Конечно, погружение историка в исторический мир уместно связать с присущим Февру чувством историзма, однако можно указать и на другие интеллектуальные источники такой позиции. Вот показательная фраза:

«Освободимся от иллюзий. Человек не помнит прошлого. Он всегда реконструирует его — и абстрактный изолированный человек, и реальный человек в группе. Он не хранит прошлое в памяти... Он исходит из настоящего — и только через него истолковывает прошлое» .

Здесь очевидно влияние взглядов Мориса Альбвакса, согласно которым память есть существенно социальный феномен, так что реконст-руирование прошлого человеческим сообществом основывается на его коллективных потребностях, а не на автоматической фиксации прошлого в индивидуальном сознании . Но Альбвакс — ученик Дюркгейма, и, конечно же, его теория «социальных кадров памяти» — частный случай дюркгеймовского тезиса о социальности сознания. Характерно, что этот экскурс в теорию памяти в тексте Февра вклинивается в рассуждение об истории как о науке. Социальную память он противопоставляет научной истории, которая должна осознанно конструировать свои объекты. Но несмотря на это противопоставление параллель истории и памяти при-сутствует у Февра.
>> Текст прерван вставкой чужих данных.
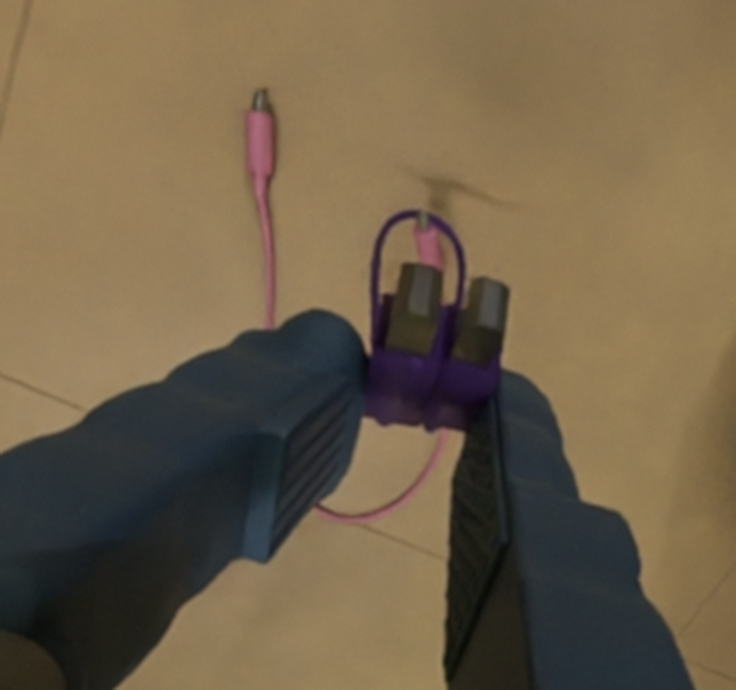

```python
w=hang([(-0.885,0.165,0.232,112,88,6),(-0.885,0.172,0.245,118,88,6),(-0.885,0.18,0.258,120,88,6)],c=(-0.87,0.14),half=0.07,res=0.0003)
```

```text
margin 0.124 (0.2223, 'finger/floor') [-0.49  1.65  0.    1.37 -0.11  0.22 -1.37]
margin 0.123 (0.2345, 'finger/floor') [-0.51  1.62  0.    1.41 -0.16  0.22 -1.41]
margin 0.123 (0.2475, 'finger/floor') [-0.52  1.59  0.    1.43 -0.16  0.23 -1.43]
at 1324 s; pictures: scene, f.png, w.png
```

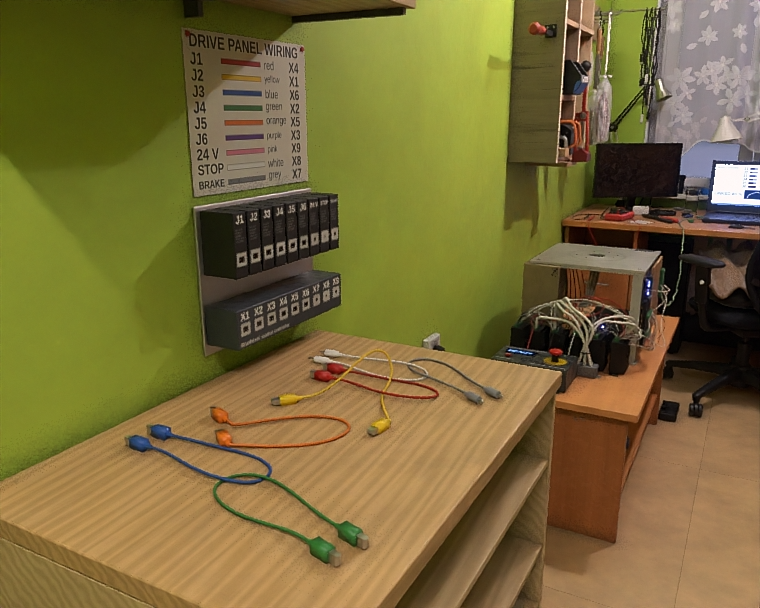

Обреченность истории на конструктивизм лишь подчеркивается конструктивистским характером столь, казалось бы, «естественной» социальной памяти. Акцент на социальную функцию истории, — «организовывать прошлое в зависимости от настоящего» — видимо, происходит именно отсюда. Отсюда же и знаменитый «проблемный метод» Февра, составлявший главную особенность его «практической эпистемологии» — «идти прямо к проблемам», которые диктуются сегодняшним днем, — метод, возможный только на почве конструктивизма.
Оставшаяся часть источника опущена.